What Is A Diagnostic Assessment?
A diagnostic, or psychoeducational, assessment consists of the administration and interpretation of a battery of tests. The battery of tests usually consists of educationally related psychological tests and educational tests, including tests of intelligence and cognitive abilities, achievement tests, and tests of behavior and attention. The following is a summary of the types of tests psychologists administer at Groves Academy.
Groves Academy gratefully acknowledges Dr. Sherry Mee Bell from the University of Tennessee, whose writings on psychoeducational assessments were invaluable to the creation of this document.
Tests of Cognitive Ability
Tests of cognitive ability, formerly known as intelligence tests or IQ tests, typically consist of a series of subtests that measure various qualities such as factual knowledge, short-term memory, abstract reasoning and visual-spatial abilities. Cognitive abilities are those abilities that influence the acquisition and application of knowledge in problem solving. The most cognitive ability tests in use are the Wechsler Intelligence Scales, which can be administered to people between the ages of 16-89. There are also child and preschool versions of these scales. Such scales produce a variety of data, including:
• Full-scale intelligence quotient (IQ): overall, composite measure of intelligence
• Verbal comprehension
• Perceptual reasoning
• Working memory
• Processing speed
Psychologists at Groves Academy use a variety of intelligence scales to measure cognitive ability, including:
• Wechsler Intelligence Scales
• Kaufman Assessment Battery for Children
• Woodcock Johnson Tests of Cognitive Ability
• Tests of Nonverbal Intelligence
• Scholastic Abilities Test for Adults
Learning disabilities are often associated with weaknesses in the areas of auditory processing, phonemic awareness, processing speed, short-term memory, and long-term retrieval. Psychologists at Groves Academy select and administer a combination of tests, including cognitive ability tests, such as the Wechsler, along with additional measures such as the Woodcock-Johnson and other batteries. Analysis of the results from these tests provide Groves psychologists with an understanding of the student’s relative strengths and weaknesses as well as the implications for the most effective approaches to improve the student’s learning process.

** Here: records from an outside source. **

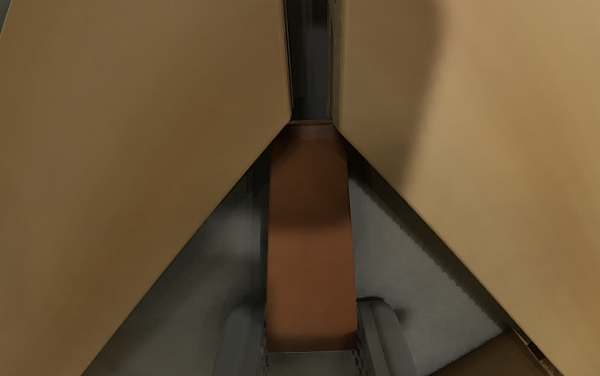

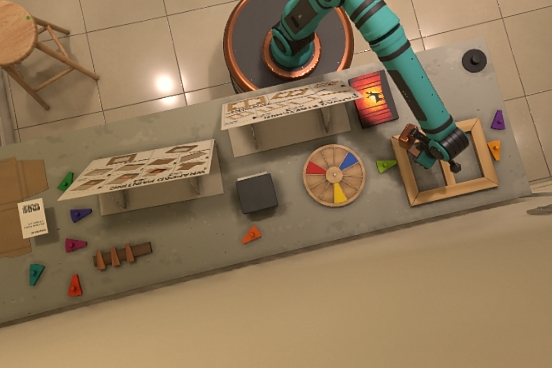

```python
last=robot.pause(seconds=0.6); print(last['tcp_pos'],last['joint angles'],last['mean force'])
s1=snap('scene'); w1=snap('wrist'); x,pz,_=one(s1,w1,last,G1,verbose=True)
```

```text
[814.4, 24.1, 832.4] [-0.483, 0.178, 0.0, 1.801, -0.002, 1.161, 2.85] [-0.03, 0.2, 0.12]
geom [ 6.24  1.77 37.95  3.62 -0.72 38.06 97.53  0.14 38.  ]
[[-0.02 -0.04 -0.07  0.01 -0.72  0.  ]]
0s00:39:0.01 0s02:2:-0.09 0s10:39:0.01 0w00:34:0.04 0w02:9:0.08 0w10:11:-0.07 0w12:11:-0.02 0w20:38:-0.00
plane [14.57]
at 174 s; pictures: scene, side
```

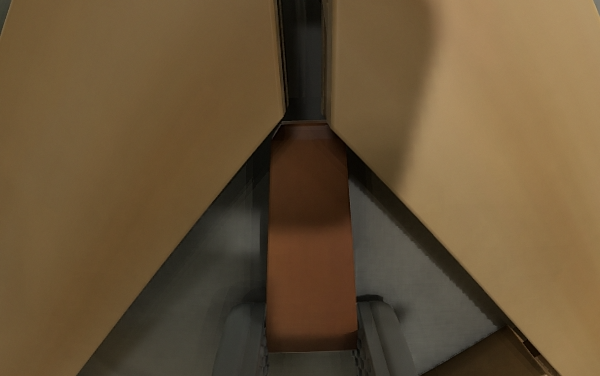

Tests of Educational or Academic Achievement
Educational testing is an important component of a diagnostic assessment, and can rule out or diagnose a variety of learning disabilities. In addition, attention problems are often related to achievement problems. In most cases, poor achievement is what triggers the referral for assessment.

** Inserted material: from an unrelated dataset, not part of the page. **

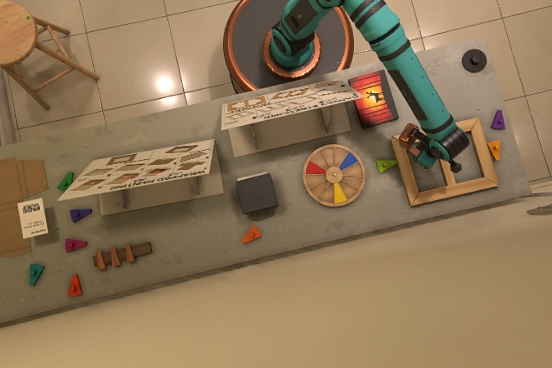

Learning disabilities are evident in a pattern of scores representing unevenness in intellectual and academic abilities and skills. While all people have some strengths and weaknesses (e.g., stronger in quantitative than verbal skills), a person with learning disabilities has significant variability in both cognitive and academic abilities. The most common example is reading disabilities, which are usually associated with deficits in auditory processing, processing speed, and/or phonemic awareness. The essential component, however, is unexpectedly weak reading skills.
Most individual achievement tests are designed for ages spanning preschool through high school, and cover the basic academic areas of reading, mathematics, and written language. Sometimes oral language is also assessed.
In ruling out learning disabilities, it is important to thoroughly assess each area of suspected disability or difficulty. In addition, some assessment in the area(s) of suspected strength is useful in making comparisons and determining patterns of strength and weakness.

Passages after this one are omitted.